Sunday, April 14, 2019

RIP, Ranking Roger

As if the month of March weren't bad enough, last week I learned that Roger Charlery, Ranking Roger of The (English) Beat, died on March 26th at the entirely too young age of 56. The Beat formed a large part of the soundtrack of my youth, and the band was a 'gateway' to the rocksteady and ska musicians I love so much. Start with the Beat, find your way to Phyllis Dillon and Toots and the Maytals.

The Beat was blessed with two handsome, charismatic frontmen, and the interplay between Ranking Roger's Caribbean-inflected tones and Dave Wakeling's deep Brummagem burr was as integral to the band's sound as their incorporation of Caribbean and Latin instrumentation into their punk-tinged ska/rocksteady blend.
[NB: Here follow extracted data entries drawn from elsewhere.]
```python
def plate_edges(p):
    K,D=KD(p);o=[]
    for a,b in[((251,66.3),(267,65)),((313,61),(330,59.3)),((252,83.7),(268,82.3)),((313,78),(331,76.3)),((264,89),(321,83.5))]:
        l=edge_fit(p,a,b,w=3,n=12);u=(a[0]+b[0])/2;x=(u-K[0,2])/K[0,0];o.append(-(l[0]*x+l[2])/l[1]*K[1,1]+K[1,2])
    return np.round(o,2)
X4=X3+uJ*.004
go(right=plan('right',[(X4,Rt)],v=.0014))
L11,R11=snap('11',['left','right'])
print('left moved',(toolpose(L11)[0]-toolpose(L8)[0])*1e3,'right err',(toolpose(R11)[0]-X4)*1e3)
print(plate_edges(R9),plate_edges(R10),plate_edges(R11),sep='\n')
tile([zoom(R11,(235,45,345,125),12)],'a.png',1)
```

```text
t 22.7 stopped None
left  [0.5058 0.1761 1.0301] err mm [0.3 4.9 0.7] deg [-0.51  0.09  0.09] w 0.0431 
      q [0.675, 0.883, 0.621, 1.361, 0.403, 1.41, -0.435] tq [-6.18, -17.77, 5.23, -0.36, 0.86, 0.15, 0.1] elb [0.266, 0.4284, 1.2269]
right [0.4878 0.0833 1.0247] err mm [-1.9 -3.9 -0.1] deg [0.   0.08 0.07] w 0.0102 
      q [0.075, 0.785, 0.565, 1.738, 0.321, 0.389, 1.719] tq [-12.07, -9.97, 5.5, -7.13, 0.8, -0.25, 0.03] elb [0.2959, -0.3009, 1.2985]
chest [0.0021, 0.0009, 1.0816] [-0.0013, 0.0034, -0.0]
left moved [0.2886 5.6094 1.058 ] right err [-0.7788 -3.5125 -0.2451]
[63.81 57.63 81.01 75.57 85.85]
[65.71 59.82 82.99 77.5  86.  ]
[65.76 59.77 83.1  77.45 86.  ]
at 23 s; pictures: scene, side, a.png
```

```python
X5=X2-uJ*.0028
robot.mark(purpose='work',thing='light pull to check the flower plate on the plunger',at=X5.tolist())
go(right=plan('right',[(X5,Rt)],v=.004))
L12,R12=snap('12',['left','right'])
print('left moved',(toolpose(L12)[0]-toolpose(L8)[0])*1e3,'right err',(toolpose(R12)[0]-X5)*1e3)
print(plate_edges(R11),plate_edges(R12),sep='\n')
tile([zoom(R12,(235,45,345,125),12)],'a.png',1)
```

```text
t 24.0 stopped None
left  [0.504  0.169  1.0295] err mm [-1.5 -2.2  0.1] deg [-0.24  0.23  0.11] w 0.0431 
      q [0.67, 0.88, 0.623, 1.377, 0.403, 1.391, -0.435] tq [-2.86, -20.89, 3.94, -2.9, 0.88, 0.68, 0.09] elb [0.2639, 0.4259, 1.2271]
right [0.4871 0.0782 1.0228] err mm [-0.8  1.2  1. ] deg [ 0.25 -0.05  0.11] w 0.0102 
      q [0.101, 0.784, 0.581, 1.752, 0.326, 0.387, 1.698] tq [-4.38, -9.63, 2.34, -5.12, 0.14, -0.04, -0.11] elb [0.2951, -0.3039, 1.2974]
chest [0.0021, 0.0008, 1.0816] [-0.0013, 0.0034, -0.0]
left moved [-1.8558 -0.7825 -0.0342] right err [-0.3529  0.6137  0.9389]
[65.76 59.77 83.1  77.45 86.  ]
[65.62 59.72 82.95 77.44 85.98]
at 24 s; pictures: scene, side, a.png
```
On the band's fist album, 1980's I Just Can't Stop It, the song Ranking Full Stop was the perfect showcase for Roger's mile-a-minute 'toasting' style. From the US Festival, this live version of the infectiously danceable tune is a gem:

Here's a rendition from 2016, in which Roger and his son perform the song, followed by the Beat signature tune Mirror in the Bathroom. The man hadn't lost his touch at all in the intervening decades:

The Beat wasn't just about party music, they were intensely passionate about politics, and articulated a vision for a multi-racial, multi-cultural society... one of their clarion calls was 'Love and Unity, the Only Way':

The Beat's second album, 1981's Wha'ppen, slowed down the frenetic tempo of the first album and incorporated more West African influences. The standout single Doors of Your Heart, a 'unity rocker', opened the album... again, here's the version from the US Festival:

The Beat's third and final album, 1982's Special Beat Service, was their American breakthrough, anchored by the single Save it for Later. While it had the Beat's most conventional rock tunes, it also included some of the band's 'purest' Caribbean dancehall style patois-heavy songs, such as Spar Wid Me:

Special Beat Service was on constant rotation at our house, it was a large part of the soundtrack of my high school years. Due to internal conflicts in the band, it was their last album, their big breakthrough was followed by the big breakup. Ranking Roger and Dave Wakeling formed General Public, whose first single was 1984's Tenderness:

Roger also collaborated with other artists, such as the Clash, with whom he sang Police and Thieves during a 1981 concert:

In the 90's Roger reunited with Pato Banton, with whom he sang Pato and Roger a Go Talk on Special Beat Service for Bubbling Hot:

In the 21st Century, Roger kept performing in various incarnations of The Beat, and performed with his son. His last tour was in 2017, as recounted in this news item:

I spent this morning binge-listening to The Beat's three albums and various singles that Ranking Roger performed on. He was a big part of my youth, and I'm grateful for the message of love, peace, and unity that he always conveyed. By all accounts, he was a lovely man and he was a fine role model, which is altogether too uncommon among celebrities.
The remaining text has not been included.